Les dernières hésitations de M. Lesage sont tombées. Le conseil des ministres prend les décisions appropriées. MM Claude Morin, Jacques Parizeau et Claude Castonguay se mettent au travail. M. Bloch-Lainé n’est jamais très loin, raconte-t-on.
Le 15 juillet 1965, deux lois reçoivent la sanction royale, celle qui crée la Caisse et celle qui institue la Régie des rentes. « C’était un jour triste de janvier 1966, rue McGill à Montréal, raconte le journaliste Mario Pelletier, […] Claude Prieur, de son pas raide de militaire, arpente d’un air pensif ce bureau vide qu’il vient de louer ». Il contemple le stylo qu’il a pris par distraction sur le bureau du premier ministre, le seul actif de la Caisse, l’entreprise ambitieuse qu’on vient de lui confier. « C’est ce qui s’appelle vraiment de partir de zéro ».

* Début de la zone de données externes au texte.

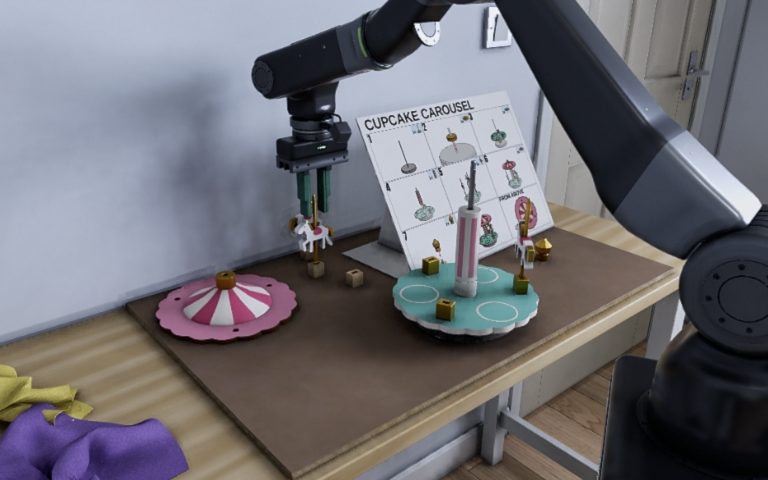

André Marier m’en voudrait certainement de ne pas souligner à quel point l’ouverture au monde et en particulier la coopération avec la France a soutenu cette détermination et cette fierté qui animaient les Québécois. Un seul dossier, comme celui de la Caisse, justifie amplement notre réseau de délégations à l’étranger et celui plus discret que tisse l’Association internationale des études québécoises.